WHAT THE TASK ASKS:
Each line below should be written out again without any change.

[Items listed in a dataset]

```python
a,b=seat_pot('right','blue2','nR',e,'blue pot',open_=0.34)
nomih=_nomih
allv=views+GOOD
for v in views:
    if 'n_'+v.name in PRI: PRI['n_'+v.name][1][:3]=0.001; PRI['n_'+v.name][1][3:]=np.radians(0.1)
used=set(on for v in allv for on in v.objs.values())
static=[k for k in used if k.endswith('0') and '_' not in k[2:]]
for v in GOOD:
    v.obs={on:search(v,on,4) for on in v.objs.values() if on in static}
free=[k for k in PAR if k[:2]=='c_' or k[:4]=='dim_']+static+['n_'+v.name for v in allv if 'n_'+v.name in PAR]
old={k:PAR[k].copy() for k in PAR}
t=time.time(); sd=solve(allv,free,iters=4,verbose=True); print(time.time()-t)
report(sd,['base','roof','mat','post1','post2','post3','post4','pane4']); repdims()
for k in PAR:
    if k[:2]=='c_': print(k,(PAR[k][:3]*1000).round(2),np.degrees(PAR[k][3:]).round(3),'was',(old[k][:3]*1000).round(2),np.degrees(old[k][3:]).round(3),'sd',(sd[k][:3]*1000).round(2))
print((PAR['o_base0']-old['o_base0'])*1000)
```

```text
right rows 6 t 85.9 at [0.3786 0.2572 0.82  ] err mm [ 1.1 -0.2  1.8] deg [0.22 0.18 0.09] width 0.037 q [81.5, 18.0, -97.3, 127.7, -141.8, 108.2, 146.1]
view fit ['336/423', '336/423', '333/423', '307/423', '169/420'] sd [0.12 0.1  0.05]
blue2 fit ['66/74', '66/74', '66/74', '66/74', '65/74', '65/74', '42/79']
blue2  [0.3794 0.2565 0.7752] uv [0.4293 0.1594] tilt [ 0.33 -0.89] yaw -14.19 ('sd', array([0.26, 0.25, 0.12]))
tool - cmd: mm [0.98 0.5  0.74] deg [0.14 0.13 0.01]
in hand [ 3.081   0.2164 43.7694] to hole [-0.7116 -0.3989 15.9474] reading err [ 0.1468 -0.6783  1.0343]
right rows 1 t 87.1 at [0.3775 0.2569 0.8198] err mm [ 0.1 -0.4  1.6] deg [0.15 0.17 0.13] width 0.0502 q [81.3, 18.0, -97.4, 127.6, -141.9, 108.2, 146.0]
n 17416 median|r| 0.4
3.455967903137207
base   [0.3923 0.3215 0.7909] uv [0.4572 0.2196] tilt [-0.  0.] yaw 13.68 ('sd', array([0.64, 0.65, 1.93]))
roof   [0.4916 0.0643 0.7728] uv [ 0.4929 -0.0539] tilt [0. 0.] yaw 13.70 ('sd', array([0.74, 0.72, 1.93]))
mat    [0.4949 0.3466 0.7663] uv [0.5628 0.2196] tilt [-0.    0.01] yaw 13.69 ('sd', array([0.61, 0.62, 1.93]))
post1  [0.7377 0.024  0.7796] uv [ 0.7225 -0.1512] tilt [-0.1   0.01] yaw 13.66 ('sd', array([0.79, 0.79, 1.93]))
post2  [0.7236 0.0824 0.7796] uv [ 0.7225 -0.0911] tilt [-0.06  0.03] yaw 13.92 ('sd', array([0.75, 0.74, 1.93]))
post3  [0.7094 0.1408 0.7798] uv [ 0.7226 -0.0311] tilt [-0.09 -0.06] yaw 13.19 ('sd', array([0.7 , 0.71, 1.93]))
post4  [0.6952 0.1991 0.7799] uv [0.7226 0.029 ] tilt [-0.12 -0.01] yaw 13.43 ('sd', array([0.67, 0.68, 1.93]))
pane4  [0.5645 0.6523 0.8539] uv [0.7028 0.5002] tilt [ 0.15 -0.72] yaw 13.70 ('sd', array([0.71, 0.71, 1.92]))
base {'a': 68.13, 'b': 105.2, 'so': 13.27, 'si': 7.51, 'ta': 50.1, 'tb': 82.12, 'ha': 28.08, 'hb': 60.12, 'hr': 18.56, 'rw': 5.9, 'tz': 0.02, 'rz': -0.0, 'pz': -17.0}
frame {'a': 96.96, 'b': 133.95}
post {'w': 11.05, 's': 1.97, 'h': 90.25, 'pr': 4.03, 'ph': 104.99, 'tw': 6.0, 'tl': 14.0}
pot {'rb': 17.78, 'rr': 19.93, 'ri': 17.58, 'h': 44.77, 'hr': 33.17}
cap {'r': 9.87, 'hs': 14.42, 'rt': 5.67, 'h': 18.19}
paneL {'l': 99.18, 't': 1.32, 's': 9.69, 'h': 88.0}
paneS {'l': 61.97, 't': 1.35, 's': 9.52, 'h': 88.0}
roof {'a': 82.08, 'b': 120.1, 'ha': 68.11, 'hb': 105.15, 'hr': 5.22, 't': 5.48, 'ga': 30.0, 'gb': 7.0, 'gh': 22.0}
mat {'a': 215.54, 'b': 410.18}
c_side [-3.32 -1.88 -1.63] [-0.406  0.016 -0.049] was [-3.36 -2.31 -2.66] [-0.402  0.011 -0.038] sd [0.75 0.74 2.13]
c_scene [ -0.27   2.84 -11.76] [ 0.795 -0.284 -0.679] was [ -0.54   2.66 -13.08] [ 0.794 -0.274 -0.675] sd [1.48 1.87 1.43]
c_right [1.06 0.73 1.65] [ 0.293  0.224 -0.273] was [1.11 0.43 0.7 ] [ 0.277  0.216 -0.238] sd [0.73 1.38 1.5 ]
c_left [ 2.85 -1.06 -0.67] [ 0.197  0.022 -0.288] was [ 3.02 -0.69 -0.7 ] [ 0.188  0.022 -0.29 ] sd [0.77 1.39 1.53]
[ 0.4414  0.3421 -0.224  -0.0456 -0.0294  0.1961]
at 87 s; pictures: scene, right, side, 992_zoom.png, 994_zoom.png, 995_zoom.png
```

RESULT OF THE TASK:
```python
a,b=seat_pot('right','blue2','nR',e,'blue pot',open_=0.34)
nomih=_nomih
allv=views+GOOD
for v in views:
    if 'n_'+v.name in PRI: PRI['n_'+v.name][1][:3]=0.001; PRI['n_'+v.name][1][3:]=np.radians(0.1)
used=set(on for v in allv for on in v.objs.values())
static=[k for k in used if k.endswith('0') and '_' not in k[2:]]
for v in GOOD:
    v.obs={on:search(v,on,4) for on in v.objs.values() if on in static}
free=[k for k in PAR if k[:2]=='c_' or k[:4]=='dim_']+static+['n_'+v.name for v in allv if 'n_'+v.name in PAR]
old={k:PAR[k].copy() for k in PAR}
t=time.time(); sd=solve(allv,free,iters=4,verbose=True); print(time.time()-t)
report(sd,['base','roof','mat','post1','post2','post3','post4','pane4']); repdims()
for k in PAR:
    if k[:2]=='c_': print(k,(PAR[k][:3]*1000).round(2),np.degrees(PAR[k][3:]).round(3),'was',(old[k][:3]*1000).round(2),np.degrees(old[k][3:]).round(3),'sd',(sd[k][:3]*1000).round(2))
print((PAR['o_base0']-old['o_base0'])*1000)
```

```text
right rows 6 t 85.9 at [0.3786 0.2572 0.82  ] err mm [ 1.1 -0.2  1.8] deg [0.22 0.18 0.09] width 0.037 q [81.5, 18.0, -97.3, 127.7, -141.8, 108.2, 146.1]
view fit ['336/423', '336/423', '333/423', '307/423', '169/420'] sd [0.12 0.1  0.05]
blue2 fit ['66/74', '66/74', '66/74', '66/74', '65/74', '65/74', '42/79']
blue2  [0.3794 0.2565 0.7752] uv [0.4293 0.1594] tilt [ 0.33 -0.89] yaw -14.19 ('sd', array([0.26, 0.25, 0.12]))
tool - cmd: mm [0.98 0.5  0.74] deg [0.14 0.13 0.01]
in hand [ 3.081   0.2164 43.7694] to hole [-0.7116 -0.3989 15.9474] reading err [ 0.1468 -0.6783  1.0343]
right rows 1 t 87.1 at [0.3775 0.2569 0.8198] err mm [ 0.1 -0.4  1.6] deg [0.15 0.17 0.13] width 0.0502 q [81.3, 18.0, -97.4, 127.6, -141.9, 108.2, 146.0]
n 17416 median|r| 0.4
3.455967903137207
base   [0.3923 0.3215 0.7909] uv [0.4572 0.2196] tilt [-0.  0.] yaw 13.68 ('sd', array([0.64, 0.65, 1.93]))
roof   [0.4916 0.0643 0.7728] uv [ 0.4929 -0.0539] tilt [0. 0.] yaw 13.70 ('sd', array([0.74, 0.72, 1.93]))
mat    [0.4949 0.3466 0.7663] uv [0.5628 0.2196] tilt [-0.    0.01] yaw 13.69 ('sd', array([0.61, 0.62, 1.93]))
post1  [0.7377 0.024  0.7796] uv [ 0.7225 -0.1512] tilt [-0.1   0.01] yaw 13.66 ('sd', array([0.79, 0.79, 1.93]))
post2  [0.7236 0.0824 0.7796] uv [ 0.7225 -0.0911] tilt [-0.06  0.03] yaw 13.92 ('sd', array([0.75, 0.74, 1.93]))
post3  [0.7094 0.1408 0.7798] uv [ 0.7226 -0.0311] tilt [-0.09 -0.06] yaw 13.19 ('sd', array([0.7 , 0.71, 1.93]))
post4  [0.6952 0.1991 0.7799] uv [0.7226 0.029 ] tilt [-0.12 -0.01] yaw 13.43 ('sd', array([0.67, 0.68, 1.93]))
pane4  [0.5645 0.6523 0.8539] uv [0.7028 0.5002] tilt [ 0.15 -0.72] yaw 13.70 ('sd', array([0.71, 0.71, 1.92]))
base {'a': 68.13, 'b': 105.2, 'so': 13.27, 'si': 7.51, 'ta': 50.1, 'tb': 82.12, 'ha': 28.08, 'hb': 60.12, 'hr': 18.56, 'rw': 5.9, 'tz': 0.02, 'rz': -0.0, 'pz': -17.0}
frame {'a': 96.96, 'b': 133.95}
post {'w': 11.05, 's': 1.97, 'h': 90.25, 'pr': 4.03, 'ph': 104.99, 'tw': 6.0, 'tl': 14.0}
pot {'rb': 17.78, 'rr': 19.93, 'ri': 17.58, 'h': 44.77, 'hr': 33.17}
cap {'r': 9.87, 'hs': 14.42, 'rt': 5.67, 'h': 18.19}
paneL {'l': 99.18, 't': 1.32, 's': 9.69, 'h': 88.0}
paneS {'l': 61.97, 't': 1.35, 's': 9.52, 'h': 88.0}
roof {'a': 82.08, 'b': 120.1, 'ha': 68.11, 'hb': 105.15, 'hr': 5.22, 't': 5.48, 'ga': 30.0, 'gb': 7.0, 'gh': 22.0}
mat {'a': 215.54, 'b': 410.18}
c_side [-3.32 -1.88 -1.63] [-0.406  0.016 -0.049] was [-3.36 -2.31 -2.66] [-0.402  0.011 -0.038] sd [0.75 0.74 2.13]
c_scene [ -0.27   2.84 -11.76] [ 0.795 -0.284 -0.679] was [ -0.54   2.66 -13.08] [ 0.794 -0.274 -0.675] sd [1.48 1.87 1.43]
c_right [1.06 0.73 1.65] [ 0.293  0.224 -0.273] was [1.11 0.43 0.7 ] [ 0.277  0.216 -0.238] sd [0.73 1.38 1.5 ]
c_left [ 2.85 -1.06 -0.67] [ 0.197  0.022 -0.288] was [ 3.02 -0.69 -0.7 ] [ 0.188  0.022 -0.29 ] sd [0.77 1.39 1.53]
[ 0.4414  0.3421 -0.224  -0.0456 -0.0294  0.1961]
at 87 s; pictures: scene, right, side, 992_zoom.png, 994_zoom.png, 995_zoom.png
```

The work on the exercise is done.